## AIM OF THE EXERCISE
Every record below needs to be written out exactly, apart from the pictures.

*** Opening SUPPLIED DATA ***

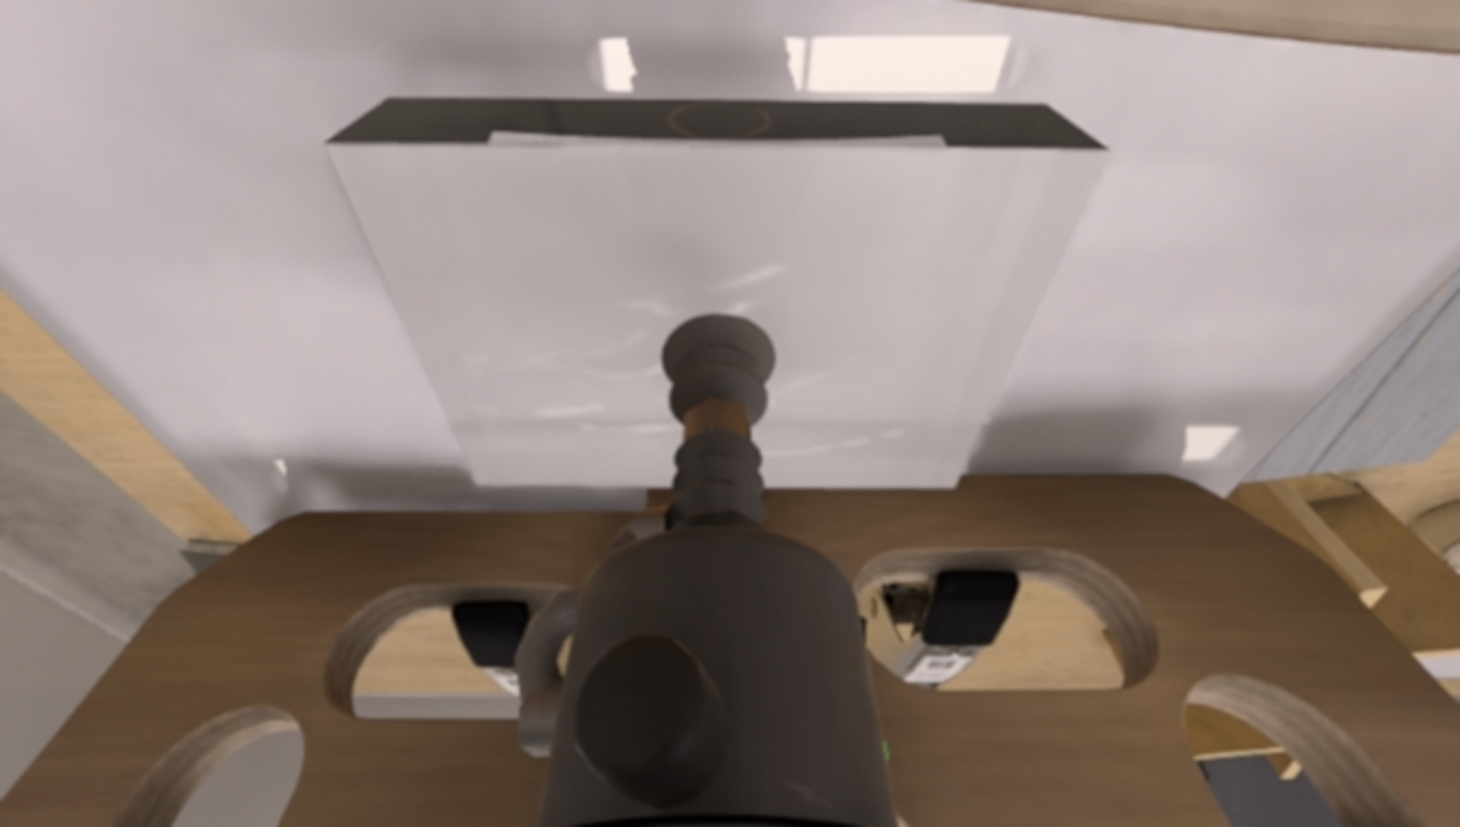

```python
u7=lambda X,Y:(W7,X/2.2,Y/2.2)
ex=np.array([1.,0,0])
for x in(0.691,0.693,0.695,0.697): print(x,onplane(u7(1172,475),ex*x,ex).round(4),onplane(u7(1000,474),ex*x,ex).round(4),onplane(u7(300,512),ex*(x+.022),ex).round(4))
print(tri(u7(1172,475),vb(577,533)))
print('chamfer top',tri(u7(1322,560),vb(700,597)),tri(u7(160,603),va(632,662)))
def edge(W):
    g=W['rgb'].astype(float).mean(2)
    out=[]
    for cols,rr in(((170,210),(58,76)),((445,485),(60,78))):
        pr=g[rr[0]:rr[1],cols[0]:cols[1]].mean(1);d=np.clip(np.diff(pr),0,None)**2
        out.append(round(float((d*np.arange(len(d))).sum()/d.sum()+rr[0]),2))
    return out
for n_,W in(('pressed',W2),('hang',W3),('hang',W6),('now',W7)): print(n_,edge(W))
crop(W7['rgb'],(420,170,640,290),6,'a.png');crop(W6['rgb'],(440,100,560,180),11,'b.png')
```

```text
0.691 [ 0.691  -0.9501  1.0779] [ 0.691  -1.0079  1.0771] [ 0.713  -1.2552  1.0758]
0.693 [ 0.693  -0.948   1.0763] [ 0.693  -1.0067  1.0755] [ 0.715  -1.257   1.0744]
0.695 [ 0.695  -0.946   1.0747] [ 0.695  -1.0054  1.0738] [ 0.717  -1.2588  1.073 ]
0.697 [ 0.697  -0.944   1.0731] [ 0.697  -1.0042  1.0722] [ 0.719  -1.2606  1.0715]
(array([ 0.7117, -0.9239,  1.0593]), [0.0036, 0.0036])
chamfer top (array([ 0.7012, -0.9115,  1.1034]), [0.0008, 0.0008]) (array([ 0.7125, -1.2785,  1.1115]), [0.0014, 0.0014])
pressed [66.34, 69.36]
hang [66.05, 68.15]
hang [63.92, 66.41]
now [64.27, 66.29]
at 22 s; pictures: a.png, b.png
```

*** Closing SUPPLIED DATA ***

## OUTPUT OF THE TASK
```python
u7=lambda X,Y:(W7,X/2.2,Y/2.2)
ex=np.array([1.,0,0])
for x in(0.691,0.693,0.695,0.697): print(x,onplane(u7(1172,475),ex*x,ex).round(4),onplane(u7(1000,474),ex*x,ex).round(4),onplane(u7(300,512),ex*(x+.022),ex).round(4))
print(tri(u7(1172,475),vb(577,533)))
print('chamfer top',tri(u7(1322,560),vb(700,597)),tri(u7(160,603),va(632,662)))
def edge(W):
    g=W['rgb'].astype(float).mean(2)
    out=[]
    for cols,rr in(((170,210),(58,76)),((445,485),(60,78))):
        pr=g[rr[0]:rr[1],cols[0]:cols[1]].mean(1);d=np.clip(np.diff(pr),0,None)**2
        out.append(round(float((d*np.arange(len(d))).sum()/d.sum()+rr[0]),2))
    return out
for n_,W in(('pressed',W2),('hang',W3),('hang',W6),('now',W7)): print(n_,edge(W))
crop(W7['rgb'],(420,170,640,290),6,'a.png');crop(W6['rgb'],(440,100,560,180),11,'b.png')
```

```text
0.691 [ 0.691  -0.9501  1.0779] [ 0.691  -1.0079  1.0771] [ 0.713  -1.2552  1.0758]
0.693 [ 0.693  -0.948   1.0763] [ 0.693  -1.0067  1.0755] [ 0.715  -1.257   1.0744]
0.695 [ 0.695  -0.946   1.0747] [ 0.695  -1.0054  1.0738] [ 0.717  -1.2588  1.073 ]
0.697 [ 0.697  -0.944   1.0731] [ 0.697  -1.0042  1.0722] [ 0.719  -1.2606  1.0715]
(array([ 0.7117, -0.9239,  1.0593]), [0.0036, 0.0036])
chamfer top (array([ 0.7012, -0.9115,  1.1034]), [0.0008, 0.0008]) (array([ 0.7125, -1.2785,  1.1115]), [0.0014, 0.0014])
pressed [66.34, 69.36]
hang [66.05, 68.15]
hang [63.92, 66.41]
now [64.27, 66.29]
at 22 s; pictures: a.png, b.png
```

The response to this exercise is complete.